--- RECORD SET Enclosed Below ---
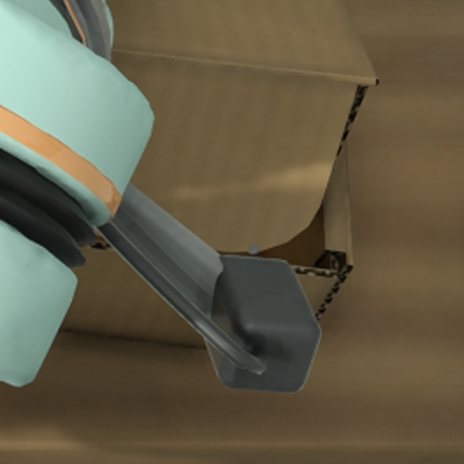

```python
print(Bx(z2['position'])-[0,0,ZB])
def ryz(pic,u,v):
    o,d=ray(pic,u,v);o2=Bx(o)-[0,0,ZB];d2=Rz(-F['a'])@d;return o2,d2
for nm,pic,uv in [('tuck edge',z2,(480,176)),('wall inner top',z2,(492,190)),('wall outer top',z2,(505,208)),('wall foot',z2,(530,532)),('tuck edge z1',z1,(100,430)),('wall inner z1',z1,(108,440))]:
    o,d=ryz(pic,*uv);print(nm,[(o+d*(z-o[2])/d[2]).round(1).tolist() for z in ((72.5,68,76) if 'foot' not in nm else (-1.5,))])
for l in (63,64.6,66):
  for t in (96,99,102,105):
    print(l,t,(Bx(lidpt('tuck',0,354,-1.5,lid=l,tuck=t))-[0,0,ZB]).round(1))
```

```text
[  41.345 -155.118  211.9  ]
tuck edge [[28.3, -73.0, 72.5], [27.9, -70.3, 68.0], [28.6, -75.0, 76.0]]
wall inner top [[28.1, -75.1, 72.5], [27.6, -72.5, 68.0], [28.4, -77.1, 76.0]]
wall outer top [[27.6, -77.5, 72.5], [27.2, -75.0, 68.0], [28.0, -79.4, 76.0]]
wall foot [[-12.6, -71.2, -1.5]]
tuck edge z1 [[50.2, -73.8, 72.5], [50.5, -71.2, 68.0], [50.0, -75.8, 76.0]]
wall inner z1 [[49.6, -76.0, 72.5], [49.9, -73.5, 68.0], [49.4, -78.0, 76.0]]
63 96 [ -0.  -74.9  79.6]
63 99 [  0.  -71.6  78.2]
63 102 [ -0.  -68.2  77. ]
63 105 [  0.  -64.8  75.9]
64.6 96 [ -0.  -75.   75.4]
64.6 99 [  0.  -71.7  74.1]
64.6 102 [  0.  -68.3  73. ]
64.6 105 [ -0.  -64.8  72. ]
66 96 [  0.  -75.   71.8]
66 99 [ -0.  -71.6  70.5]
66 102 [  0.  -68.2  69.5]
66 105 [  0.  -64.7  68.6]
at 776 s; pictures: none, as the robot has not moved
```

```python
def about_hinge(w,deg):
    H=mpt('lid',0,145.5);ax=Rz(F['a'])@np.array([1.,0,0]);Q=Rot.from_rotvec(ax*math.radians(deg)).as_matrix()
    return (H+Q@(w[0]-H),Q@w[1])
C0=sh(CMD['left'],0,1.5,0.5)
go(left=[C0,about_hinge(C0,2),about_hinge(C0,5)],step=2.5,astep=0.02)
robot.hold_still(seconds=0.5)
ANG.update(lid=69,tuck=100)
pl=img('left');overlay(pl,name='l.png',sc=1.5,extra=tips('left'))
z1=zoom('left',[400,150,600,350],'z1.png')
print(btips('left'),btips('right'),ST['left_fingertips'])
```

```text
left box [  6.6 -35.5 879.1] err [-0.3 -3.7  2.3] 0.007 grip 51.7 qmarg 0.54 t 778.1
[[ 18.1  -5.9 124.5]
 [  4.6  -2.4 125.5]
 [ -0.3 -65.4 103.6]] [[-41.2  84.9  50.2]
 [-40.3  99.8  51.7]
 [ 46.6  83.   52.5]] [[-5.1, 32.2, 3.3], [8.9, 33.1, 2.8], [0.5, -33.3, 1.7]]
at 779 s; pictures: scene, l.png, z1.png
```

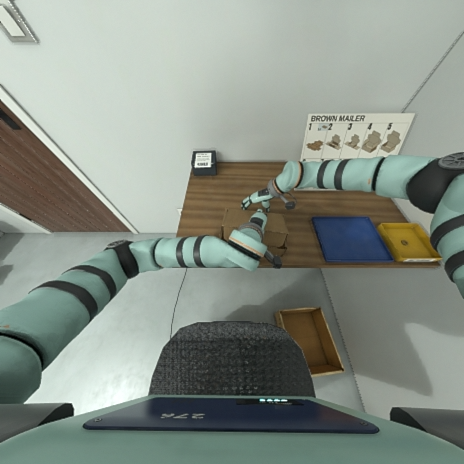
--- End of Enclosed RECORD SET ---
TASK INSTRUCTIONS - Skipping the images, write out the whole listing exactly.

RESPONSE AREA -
```python
print(Bx(z2['position'])-[0,0,ZB])
def ryz(pic,u,v):
    o,d=ray(pic,u,v);o2=Bx(o)-[0,0,ZB];d2=Rz(-F['a'])@d;return o2,d2
for nm,pic,uv in [('tuck edge',z2,(480,176)),('wall inner top',z2,(492,190)),('wall outer top',z2,(505,208)),('wall foot',z2,(530,532)),('tuck edge z1',z1,(100,430)),('wall inner z1',z1,(108,440))]:
    o,d=ryz(pic,*uv);print(nm,[(o+d*(z-o[2])/d[2]).round(1).tolist() for z in ((72.5,68,76) if 'foot' not in nm else (-1.5,))])
for l in (63,64.6,66):
  for t in (96,99,102,105):
    print(l,t,(Bx(lidpt('tuck',0,354,-1.5,lid=l,tuck=t))-[0,0,ZB]).round(1))
```

```text
[  41.345 -155.118  211.9  ]
tuck edge [[28.3, -73.0, 72.5], [27.9, -70.3, 68.0], [28.6, -75.0, 76.0]]
wall inner top [[28.1, -75.1, 72.5], [27.6, -72.5, 68.0], [28.4, -77.1, 76.0]]
wall outer top [[27.6, -77.5, 72.5], [27.2, -75.0, 68.0], [28.0, -79.4, 76.0]]
wall foot [[-12.6, -71.2, -1.5]]
tuck edge z1 [[50.2, -73.8, 72.5], [50.5, -71.2, 68.0], [50.0, -75.8, 76.0]]
wall inner z1 [[49.6, -76.0, 72.5], [49.9, -73.5, 68.0], [49.4, -78.0, 76.0]]
63 96 [ -0.  -74.9  79.6]
63 99 [  0.  -71.6  78.2]
63 102 [ -0.  -68.2  77. ]
63 105 [  0.  -64.8  75.9]
64.6 96 [ -0.  -75.   75.4]
64.6 99 [  0.  -71.7  74.1]
64.6 102 [  0.  -68.3  73. ]
64.6 105 [ -0.  -64.8  72. ]
66 96 [  0.  -75.   71.8]
66 99 [ -0.  -71.6  70.5]
66 102 [  0.  -68.2  69.5]
66 105 [  0.  -64.7  68.6]
at 776 s; pictures: none, as the robot has not moved
```

```python
def about_hinge(w,deg):
    H=mpt('lid',0,145.5);ax=Rz(F['a'])@np.array([1.,0,0]);Q=Rot.from_rotvec(ax*math.radians(deg)).as_matrix()
    return (H+Q@(w[0]-H),Q@w[1])
C0=sh(CMD['left'],0,1.5,0.5)
go(left=[C0,about_hinge(C0,2),about_hinge(C0,5)],step=2.5,astep=0.02)
robot.hold_still(seconds=0.5)
ANG.update(lid=69,tuck=100)
pl=img('left');overlay(pl,name='l.png',sc=1.5,extra=tips('left'))
z1=zoom('left',[400,150,600,350],'z1.png')
print(btips('left'),btips('right'),ST['left_fingertips'])
```

```text
left box [  6.6 -35.5 879.1] err [-0.3 -3.7  2.3] 0.007 grip 51.7 qmarg 0.54 t 778.1
[[ 18.1  -5.9 124.5]
 [  4.6  -2.4 125.5]
 [ -0.3 -65.4 103.6]] [[-41.2  84.9  50.2]
 [-40.3  99.8  51.7]
 [ 46.6  83.   52.5]] [[-5.1, 32.2, 3.3], [8.9, 33.1, 2.8], [0.5, -33.3, 1.7]]
at 779 s; pictures: scene, l.png, z1.png
```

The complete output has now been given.